Strawberry and Almond Muffins

Strawberry and almond muffins


I recently got sent a small gift to celebrate the launch of Nush plant based yoghurts here in Finland.  Nush are a UK based company that have the most amazing dairy and soya free yoghurts and cheese spreads.  The gift included a recipe card for a strawberry and almond Victoria sponge cake, which I immediately knew I wanted to try.  I decided to give the recipe a little tweak and made it into these delicious muffins.  The recipe is gluten, dairy and refined sugar free, not to mention incredibly easy.  The only thing I would say, these are not the lightest of muffins.  They use oat and almond flour, which creates a more dense but moist muffin.  However I highly recommend giving them a try.
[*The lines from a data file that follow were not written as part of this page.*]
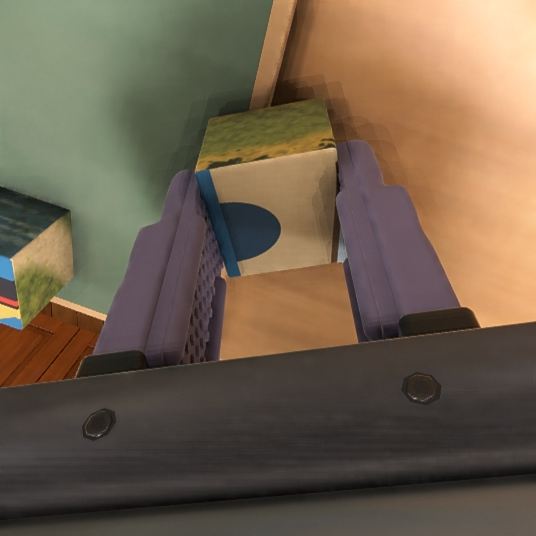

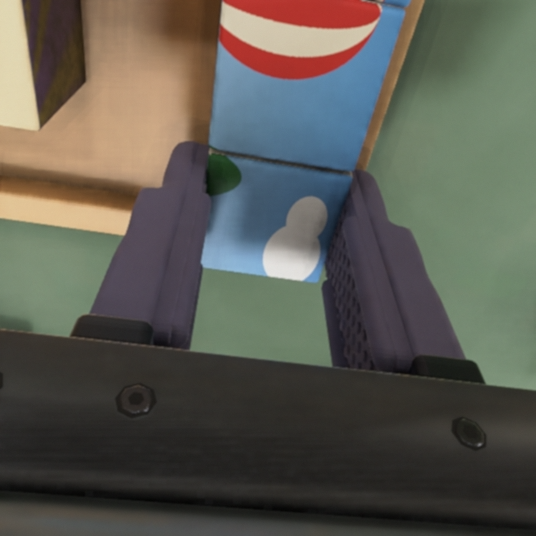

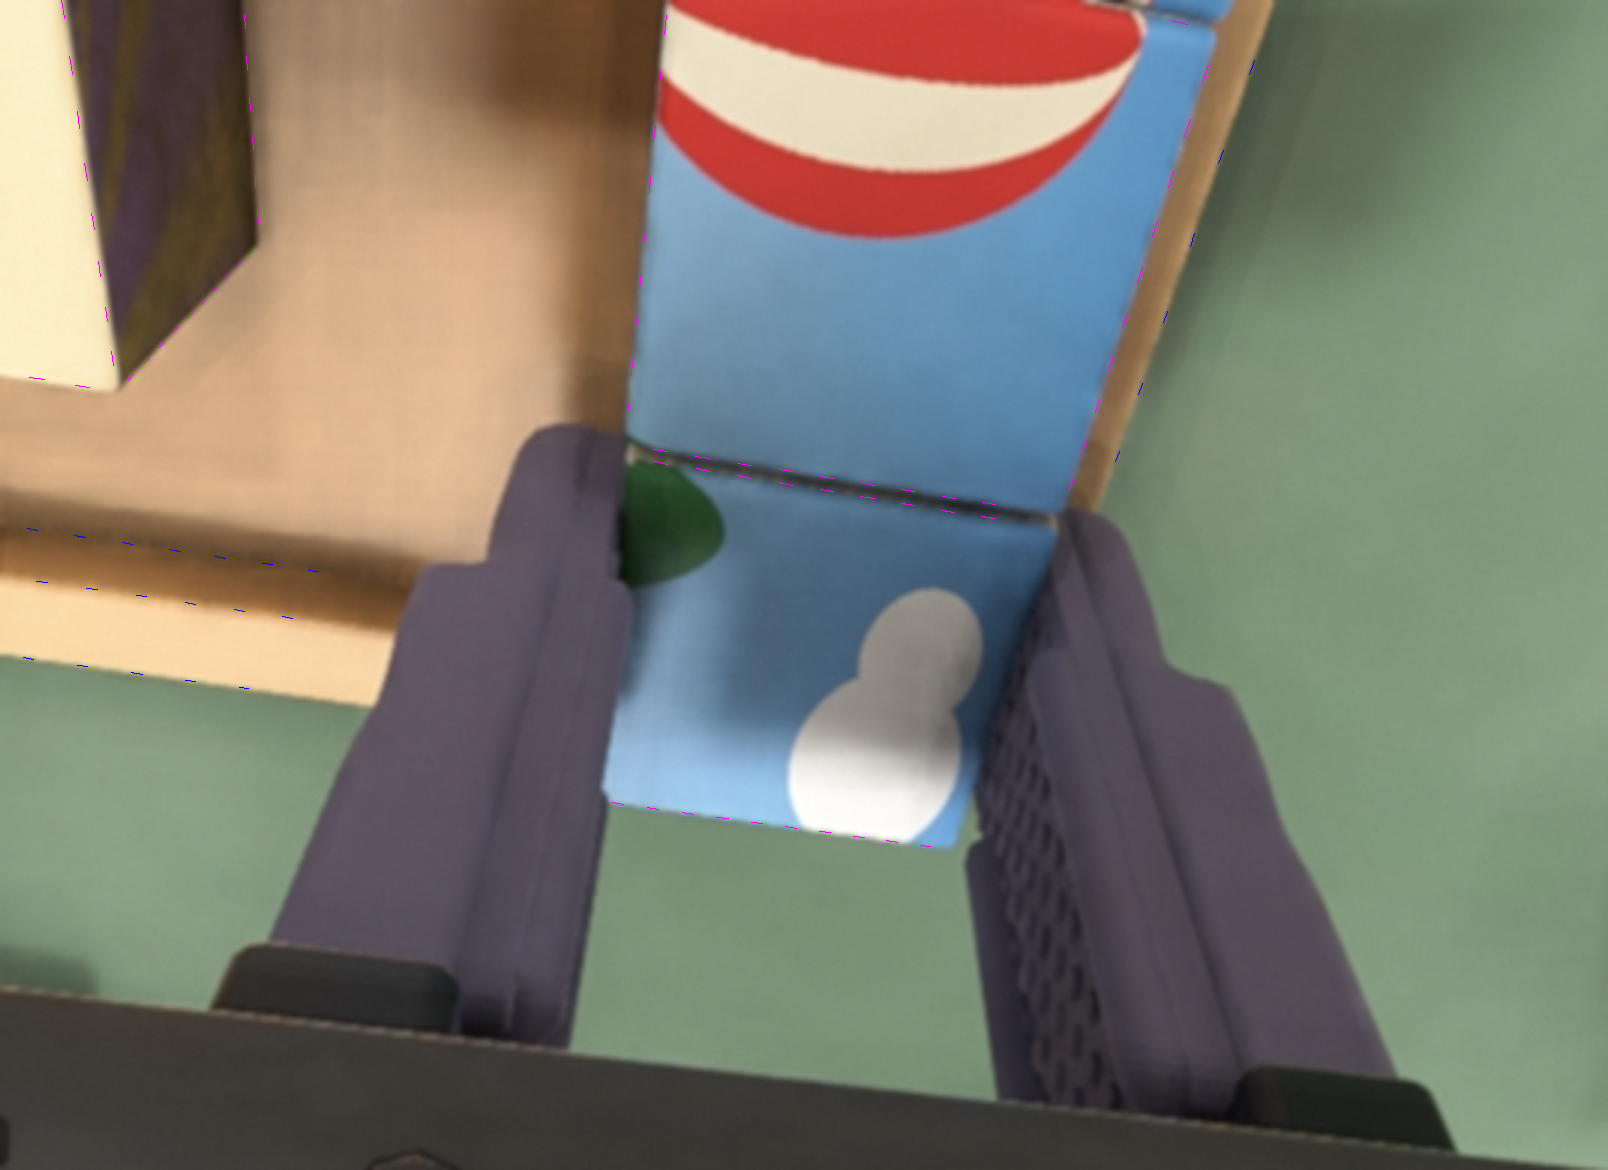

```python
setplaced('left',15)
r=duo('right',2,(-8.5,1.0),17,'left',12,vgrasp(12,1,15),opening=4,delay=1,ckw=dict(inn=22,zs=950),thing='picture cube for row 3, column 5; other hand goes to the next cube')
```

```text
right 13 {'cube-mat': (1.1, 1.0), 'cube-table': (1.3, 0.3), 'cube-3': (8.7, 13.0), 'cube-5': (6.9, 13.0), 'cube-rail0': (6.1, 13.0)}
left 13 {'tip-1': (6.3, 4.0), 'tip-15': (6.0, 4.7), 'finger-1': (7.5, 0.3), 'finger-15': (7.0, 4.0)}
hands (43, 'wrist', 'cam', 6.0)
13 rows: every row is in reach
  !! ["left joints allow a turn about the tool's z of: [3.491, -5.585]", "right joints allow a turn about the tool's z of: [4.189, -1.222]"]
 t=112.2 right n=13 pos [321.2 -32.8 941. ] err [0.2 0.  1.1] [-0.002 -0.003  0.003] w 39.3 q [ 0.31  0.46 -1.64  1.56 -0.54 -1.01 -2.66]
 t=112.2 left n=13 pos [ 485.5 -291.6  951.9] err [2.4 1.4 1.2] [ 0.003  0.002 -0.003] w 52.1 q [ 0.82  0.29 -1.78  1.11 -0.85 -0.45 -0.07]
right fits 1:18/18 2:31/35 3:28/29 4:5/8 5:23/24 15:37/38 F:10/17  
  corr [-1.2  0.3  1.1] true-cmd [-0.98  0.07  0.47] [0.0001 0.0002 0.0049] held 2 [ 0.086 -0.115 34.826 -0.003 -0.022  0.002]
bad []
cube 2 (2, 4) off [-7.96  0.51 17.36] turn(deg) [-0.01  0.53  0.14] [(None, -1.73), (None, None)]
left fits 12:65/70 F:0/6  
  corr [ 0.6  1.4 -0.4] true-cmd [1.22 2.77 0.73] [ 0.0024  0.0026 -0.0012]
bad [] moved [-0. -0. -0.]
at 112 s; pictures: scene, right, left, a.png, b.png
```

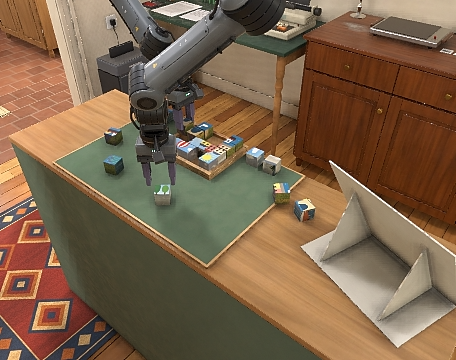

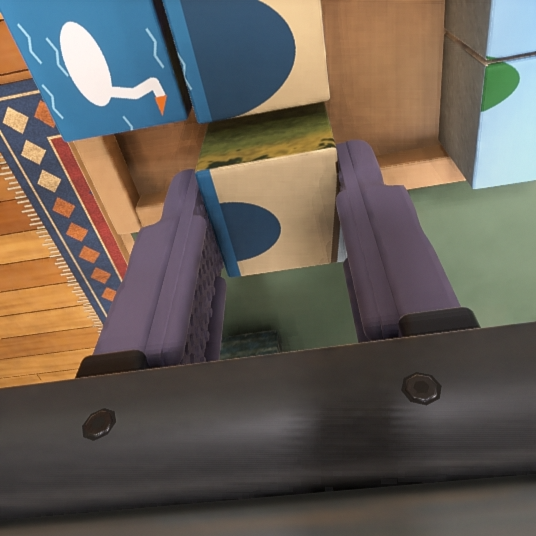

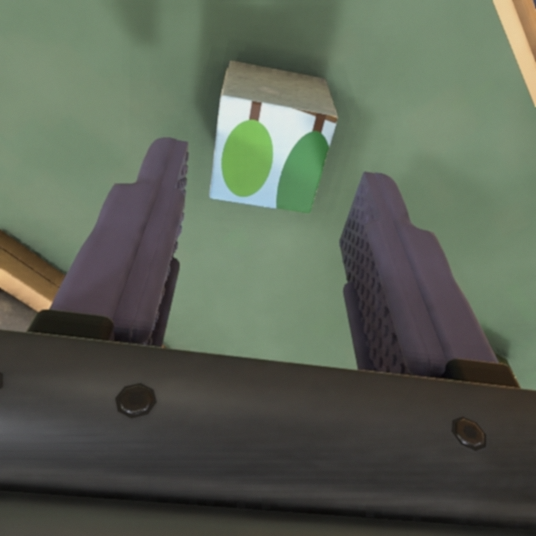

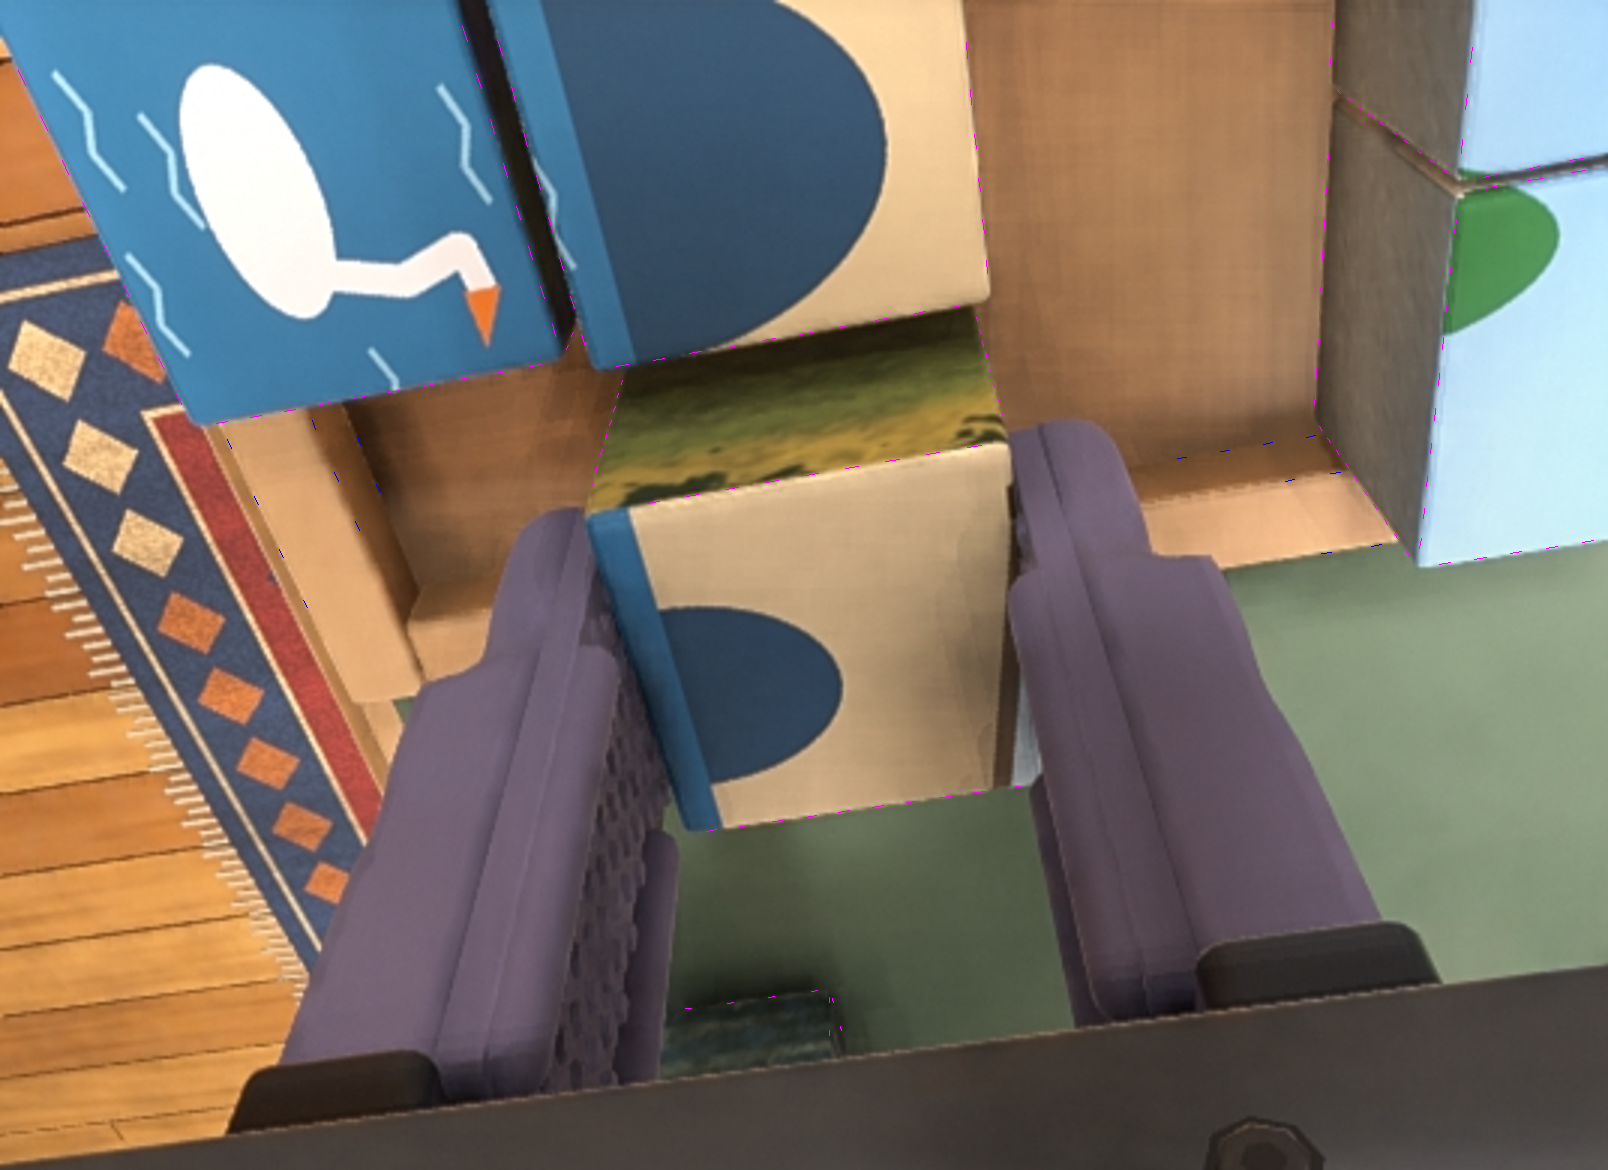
Strawberry and almond muffins using nush almond milk yog

Strawberry and Almond muffins (makes around 8 muffins, depending on the size of your tin)

150 g gluten free oats

100 g almond flour

1 tsp bicarbonate of soda

100 g coconut sugar

1 dl/ 100 ml plant based milk

around 0.6 dl/ 60 ml aquafaba

a few drops of almond extract

1 tub of Nush strawberry flavour almond yog

fresh strawberries and mint leaves to serve

Strawberry and almond muffins


Preheat the oven to 180 degrees c. and line a muffin tray with individual muffin cases

Place the oats in a blender or food processor and pulse into a flour.

In a bowl mix the oat and almond flour with the bicarbonate of soda.

In a separate bowl lightly whisk together the sugar, aquafaba, oat milk and almond extract.

Pour the liquid ingredients into the dry ingredients and stir until fully combined, adding a little extra aqufaba if the mixture is too stiff.

Spoon into the prepared muffin cases and bake for 20 – 30 minutes, or until an inserted tooth pick comes out clean.  Allow to cool.

Top with the Nush strawberry almond yog, a few slices of fresh strawberries and a mint leaf.